Expert commentary and comparison with guidelines
These findings are concordant with prior guidelines and methodological literature emphasizing standardization for CEUS quantitative analysis. EFSUMB CEUS recommendations advocate for consistent injection protocols, imaging settings, and careful TIC generation to minimize variability. The observation that mTT is less sensitive to UCA dose aligns with the principle that time-based parameters can be more robust across contrast administration differences. The data add an important ICU-specific piece of evidence demonstrating feasibility and reproducibility in a critically ill population, albeit a selected stable subgroup.
Future directions
Key next steps to translate CEUS renal perfusion into clinical practice include:
- Larger, multicentre reproducibility studies including patients with haemodynamic instability and AKI to define generalizability.
- Standardization efforts: consensus on acquisition protocols (bolus vs infusion, UCA dose), ROI placement, and post-processing algorithms to reduce inter-site variability.
- Prognostic studies correlating CEUS metrics (particularly mTT and averaged amplitude measures) with clinically meaningful outcomes (AKI development, requirement for renal replacement therapy, recovery of renal function).
- Technical validation across vendors and different contrast agents to ensure cross-platform applicability.

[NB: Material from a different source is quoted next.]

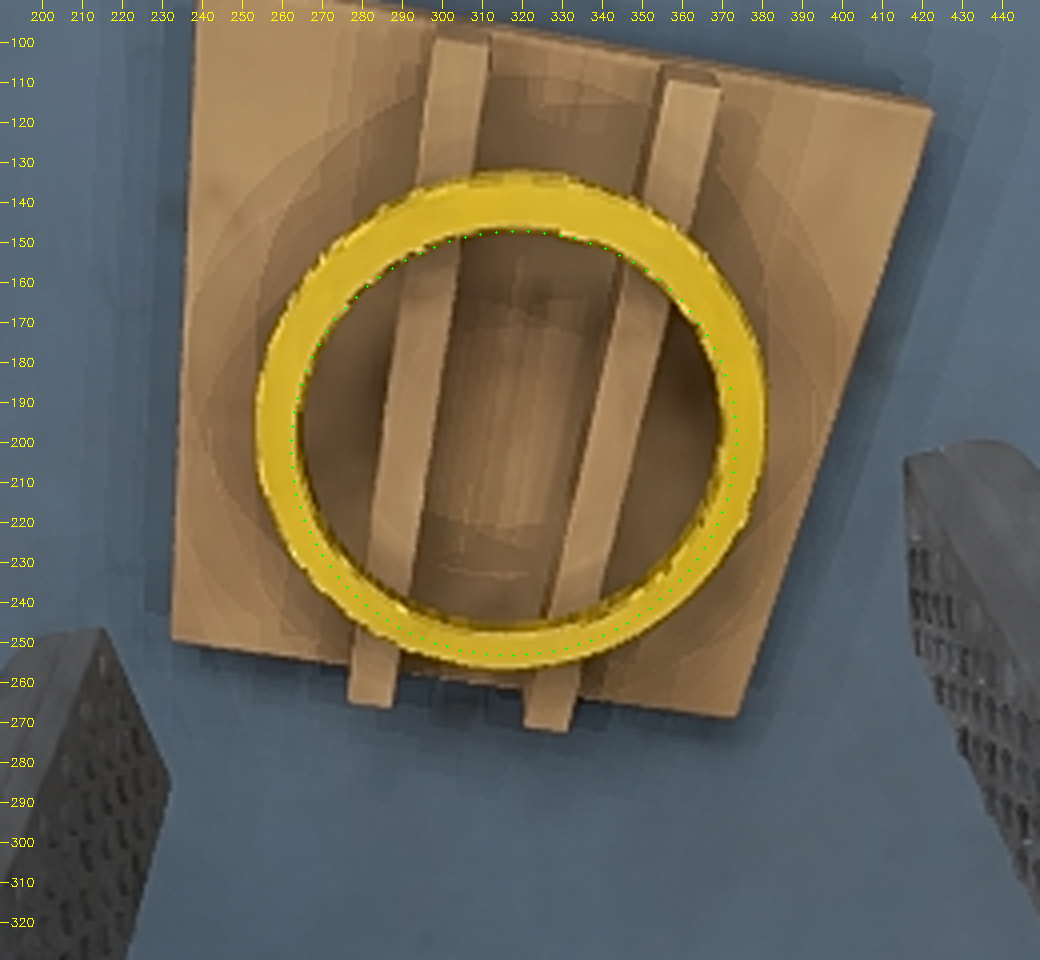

- Implementation studies to determine minimum number of replicates needed for reliable bedside assessment and to optimize operator training curricula.
Conclusions
Ma et al. provide important evidence that CEUS-derived renal perfusion measures can be reproducible and reasonably precise in stable critically ill patients when acquired under controlled conditions. Mean transit time shows greater robustness to changes in contrast infusion rate and lower variability than amplitude-based metrics, which are sensitive to UCA dose. These findings support use of mTT as a preferred quantitative endpoint when infusion conditions cannot be strictly standardized, and suggest that multiple replicates improve precision for amplitude metrics. Broader validation in larger and less stable ICU populations, and outcome‑linked studies, are required before routine clinical use.
Funding and clinicaltrials.gov
Funding and trial registration details reported by Ma et al. should be consulted in the original publication: Ma H, Frossard P, Gullo G, Trächsel B, Meuwly JY, Schneider AG. Reproducibility and precision of renal perfusion quantification with contrast enhanced ultrasound in critically ill patients: a prospective observational study. Crit Care. 2025 Oct 29;29(1):461. doi: 10.1186/s13054-025-05692-1.
Selected references and further reading
– Ma H et al. Reproducibility and precision of renal perfusion quantification with contrast enhanced ultrasound in critically ill patients: a prospective observational study. Crit Care. 2025;29:461.
– Piscaglia F, et al. The EFSUMB Guidelines and Recommendations on the Clinical Practice of Contrast-Enhanced Ultrasound (CEUS) — Update 2017. (EFSUMB technical guidance for CEUS acquisition and analysis.)
Practical takeaways for clinicians
– For bedside renal perfusion CEUS in the ICU, prioritize standardized acquisition protocols and operator training.
– Favor mTT for comparisons across time or between centres when infusion conditions may vary.
– When amplitude metrics are required, acquire multiple replicates (median five in this study) and average results to improve precision.
– Recognize that current evidence supports feasibility and reproducibility in stable patients; apply caution in unstable patients until further data are available.